The tartan patterned plaid shirt is like hot chocolate on a nippy day. Comforting, yet never goes out of style. Plaid isn't just confined to the kilts of the hot Scottish men or the sexy school girl outfit *cough* and here at FTLOFAOT, I give you my own version of the plaid look. In this weather where I was seemingly undecided about whether it was chilly enough for a jacket or warm enough to just float about in my maxis, I decided to do a little cool layering with my dependable custom made black maxi dress and the plaid shirt. Its certainly hipster since the floaty maxy and the shirt both exude a very devil-may-care vibe, but hey, turns out the devil does care and teams up a leopard print clutch against the plaid shirt. Hair, Brooklyn-ish gold hoops and black multi-strapped flat sandals could easily be classified as norm core but thats the thing, I always do norm core in parts and elements.
This was my outfit for Day 4 of the Wills Lifestyle India Fashion Week and the photographs are courtesy the lovely couple behind The Fashion Flite.

Plaid shirt: Zara
Black maxi dress: Custom stitched
Black strappy sandals: Forever 21
Portfolio clutch: ASOS
Gold Loops: Forever 21

Till the next post,

Monday, October 20, 2014

Back to the roots

Now is a good time as any to go back to the roots. With design mavens like Sanjay Garg for Raw Mango, Vaishali S, Wendell Rodricks teaching us a thing or two about going back to the Indian textiles, the design scene in India looks richer than ever before. The saree in khadi, matka silk, chanderi and other hand spun textiles is suddenly the new cool option. Not to say that it ever was not. India's design history has always been rich and our resources are never ending. The man power is talented and it is phenomenal what a little tapping into it can do. But these designers with interesting cuts and drapes are making these options seem so much more appealing to everyone. I for one am sold.
To the outfit now. With an attempt to do a half drape saree, this look is the more earthy and unkempt one amongst the two that we shot for my friend's college project. The half saree look can be achieved this Diwali even without the complications of the whole nine yards. Take a cue from the photos and you definitely run the chance of upping the style quotient at that coveted Diwali party. ;)

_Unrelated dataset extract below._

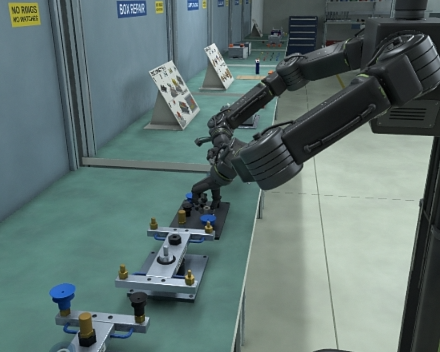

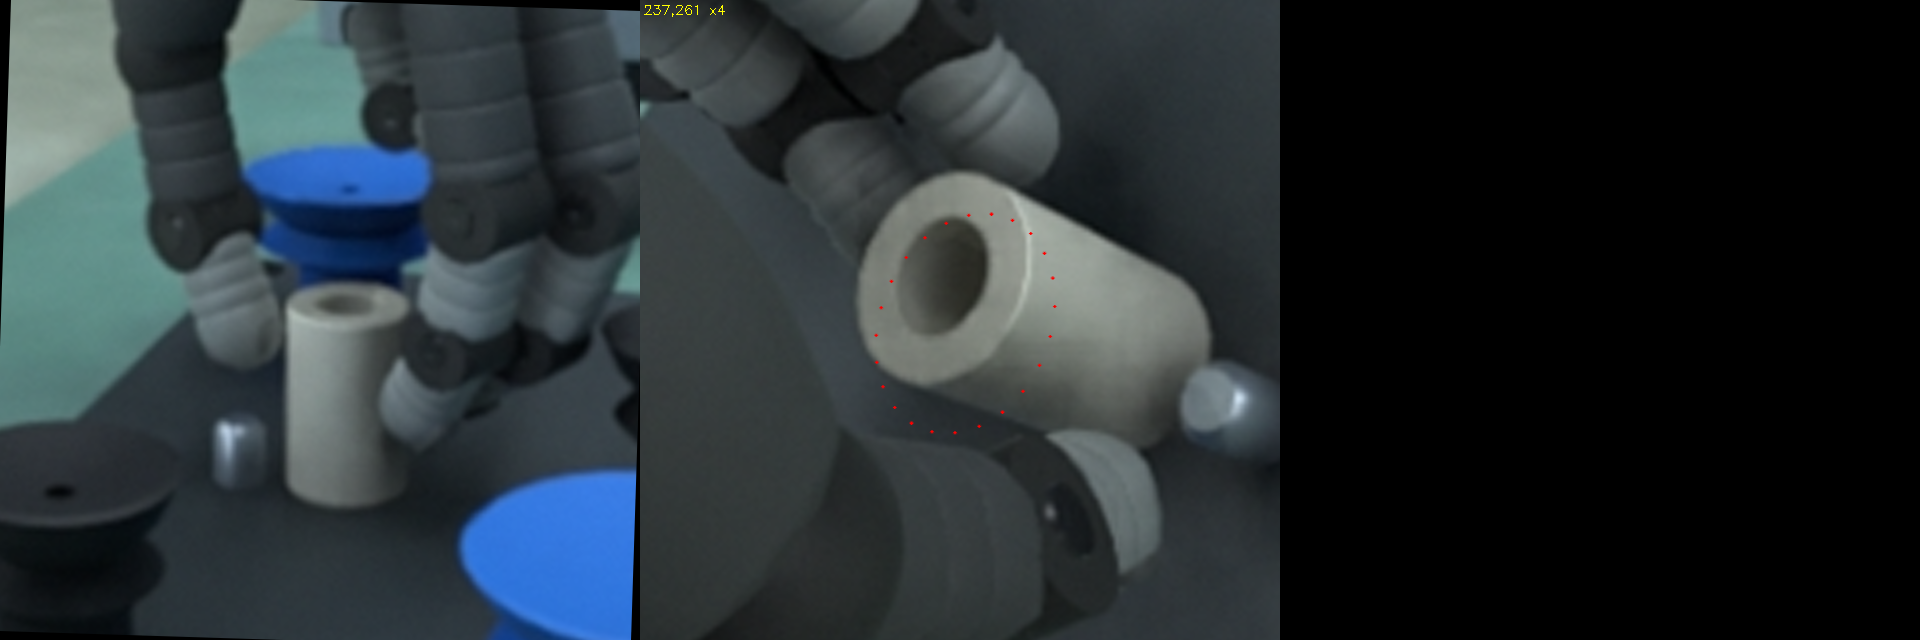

Half draped saree: Dastkar Mela, Delhi
Jewellery: Paharganj, Delhi
Earrings: Forever 21

Photography Courtesy: Riddhima Arora Behance or reach her on email at

Wednesday, October 15, 2014

Soul of a wanderer

I have contemplated the theory that I have the soul of a hippie. On days I just want to pack up and leave, irrespective of the day, time and state of affairs in the Republic of Kalra. But apart from the whimsical thoughts too and more on point of what I choose to put on my back, I have enjoyed sporting a look or two where I don at least one element of a very bohemian look, even if not more. This look, however, is entirely another story. A shoot I modelled for, for my photographer's fashion school project, I shared one of the images from my shoot here and the response propelled me into sharing the entire look with you. Its whimsical, yet practical. Hippie, yet mature. It is an alter ego which I best describe as 'a wanderer' that surfaces occasionally and mostly when I decide I cannot flow with the mainstream anymore.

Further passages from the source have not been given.